IV.1.1. Présentation des entretiens.

Comme nous avons pu l'exposer au début de ce travail, le choix des entretiens au lit de la personne âgée, s'est fait à la suite de notre première recherche (1998) sur les problèmes alimentaires de la personne âgée. Rappelons simplement qu'elle s'étayait sur une série de questions posées à la population, à sa famille et aux soignants. La difficulté pour établir un questionnaire, le manque de résultats suffisamment performants nous ont amené à laisser cet outil qui nous a semblé peu adapter à cette population.

Nous avons privilégié les entretiens qui nous a permis de connaître l'environnement de l'âgé, sa famille, ses amis, son lieu de vie. Il a pu exprimer son histoire de vie, ses angoisses, mettre des mots sur sa souffrance à vivre cette nouvelle épreuve.

Par notre formation, la technique de ces entretiens s'appuie sur la technique psychanalytique, mais avec quelques modifications du cadre, compte tenu du contexte :

  • Le grand âge et par conséquent des handicaps physique, sensoriels et cognitifs.
  • Les services hospitaliers de médecine gériatrique, où bien souvent, le psychologue chercheur n'a pas de lieux propres pour recevoir les patients et leur famille en entretien.

De ce fait, il peut rencontré une difficulté dans sa pratique qui est le dérangement fréquent lors des entretiens. En effet, il n'était pas rare d'être interrompue par l'entrée impromptue dans la chambre de l'âgé, de certains membres de l'équipe.

Nous avions parfois le sentiment de n'avoir qu'une place tolérée, qui, par notre présence entravait le bon déroulement des soins. Cependant, cet état de fait, ne semblait aucunement déranger l'âgé, sans doute habituer à ce va et vient dans sa chambre.

Nous avons donc essayé de placer les rendez-vous le plus souvent en début d'après-midi au moment où le personnel était moins présent (pause, réunions, changement d'équipe)

Mais, cette fois-ci, nous nous confrontions à des malades somnolents, parfois endormis ou bien aux visites des familles, ce qui permettait parfois d'avoir une entrevue avec elles.

Nous devions donc nous adapter à la spécificité de cette population, ainsi qu'à l'environnement, si nous voulions poursuivre les entretiens. Il a pu nous arriver de marcher dans le couloir avec la personne ou de rester dans la chambre.

L’entretien pouvait aussi se dérouler sans trop de difficultés et sur un temps non défini à l'avance.

Dans ce cadre particulier, les entretiens débutaient souvent par des questions portant sur les causes de leur hospitalisation et leur difficulté à se nourrir. Ils se poursuivaient par une mise en parole de l’histoire du patient avec ses pertes et ses deuils survenus le long de son existence, de ses angoisses, de son sentiment de solitude ou au contraire d'un entourage vécu comme chaleureux.

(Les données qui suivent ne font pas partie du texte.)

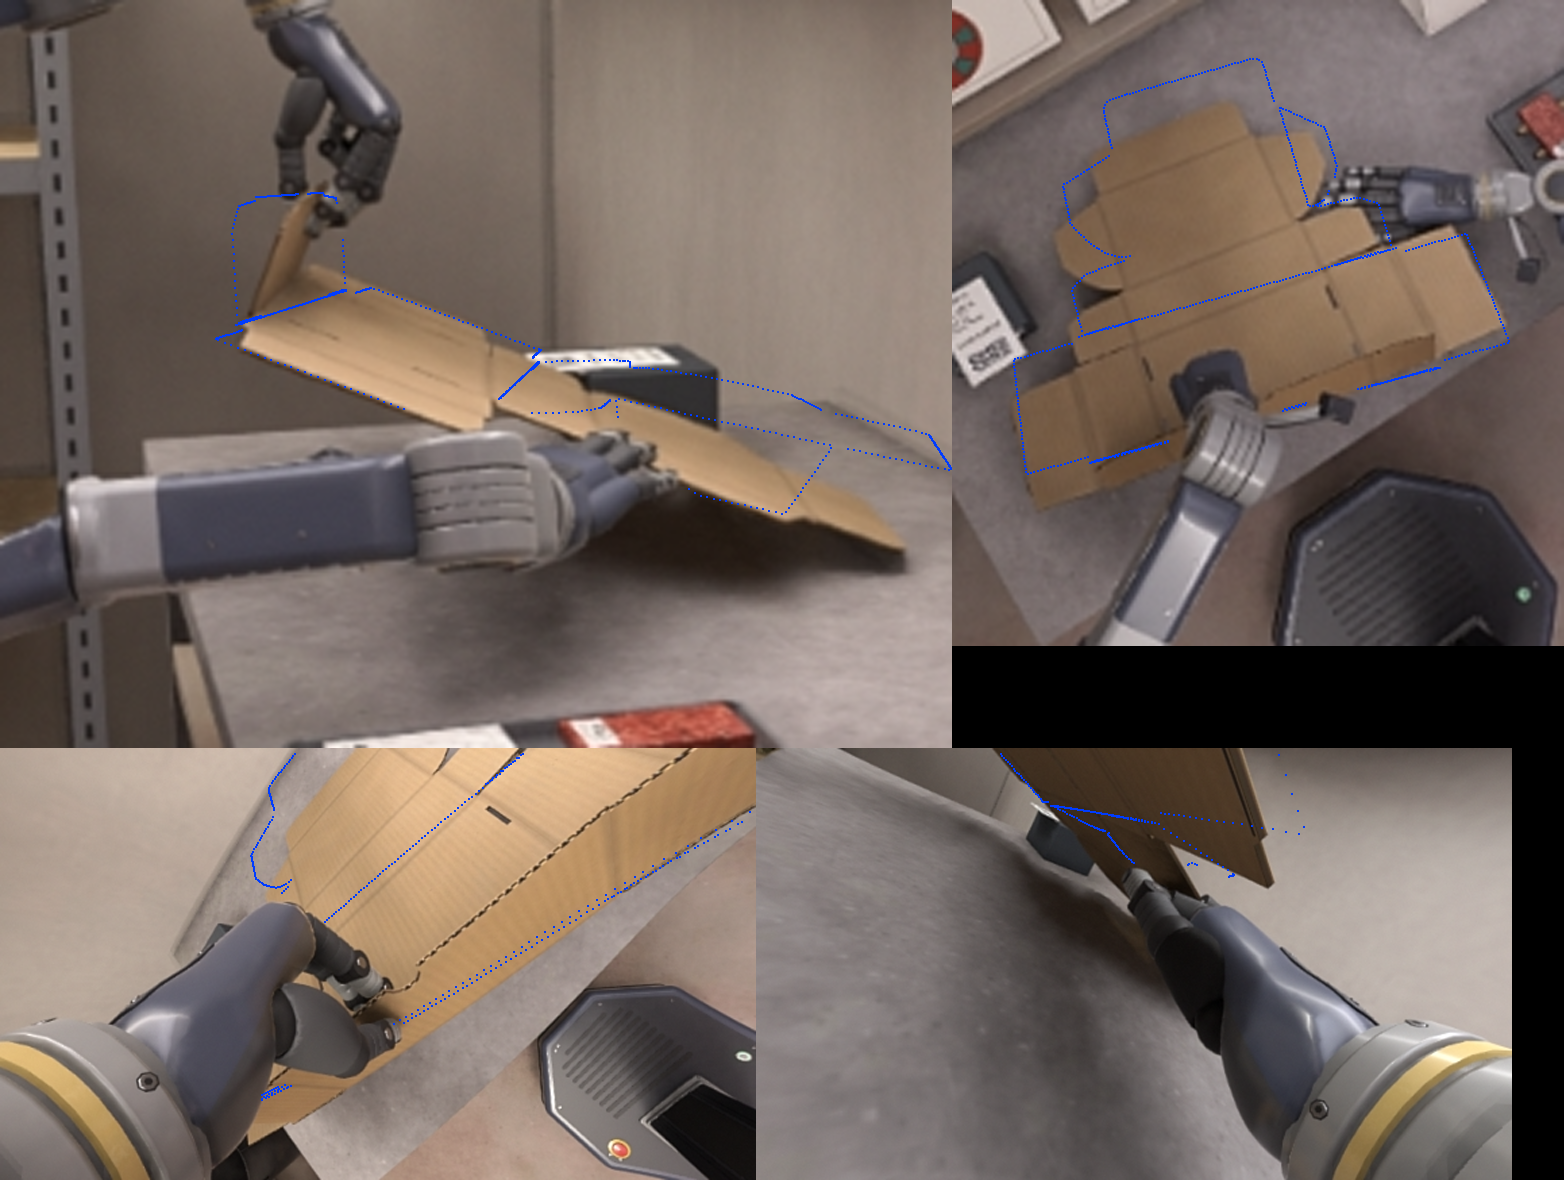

Nous utilisions parfois des reformulations sur un point précis, lorsque la question n'était pas entendue ou incomprise. Des approbations, des attitudes d'encouragements, des silences, facilitaient la parole lorsque la personne avait du mal à mettre en mots son ressenti.

Nous n'insistions pas lorsque la fatigue, le désir d'arrêter l'entretien se faisait sentir : silences, mouvements, tête tournée de l'autre côté de l'âgé, soupirs…

Certaines fois les entretiens seront pratiquement impossibles car les patients refuseront toute relation; d'autres trop fatigués, auront du mal à s'exprimer, d'autres ne pourront pas supporter une entrevue de plus de dix minutes ayant soit du mal à se concentrer, soit ayant besoin de bouger.

Cette spécificité des entretiens avec l’âgé met en relief l'importance du non-verbal, des manifestations corporelles, au même titre que la parole. Ce sont des langages qui sont riches de sens pour la compréhension de la personne.

Nous n'avons utilisé aucun moyen de médiation tel que le magnétophone ou la vidéo. En effet, ceux-ci ne pouvaient pas être utilisés auprès des personnes en refus alimentaire qui n'acceptaient aucun élément intrusif.

Nous avons abandonnéles enregistrements vidéos (Ils auraient permis d'observer le non-verbal) pour différentes raisons : financières, d'organisation au niveau du service mais surtout vis-à-vis de cette population qui se trouve dans une situation de grand désarroi dans ce contexte hospitalier et qui aurait vécu ces entretiens comme inquiétants.

Une prise de notes pendant et après chaque entretien a permis de rester le plus fidèle possible aux paroles de la personne.

L'âge avancé est un facteur important dans la difficulté à mettre en place une méthodologie appropriée.

En effet, une majorité des sujets est touchée par des altérations sensori-motrices, intellectuelles et, est souvent atteinte, comme nous avons pu l'écrire précédemment de poly-pathologie.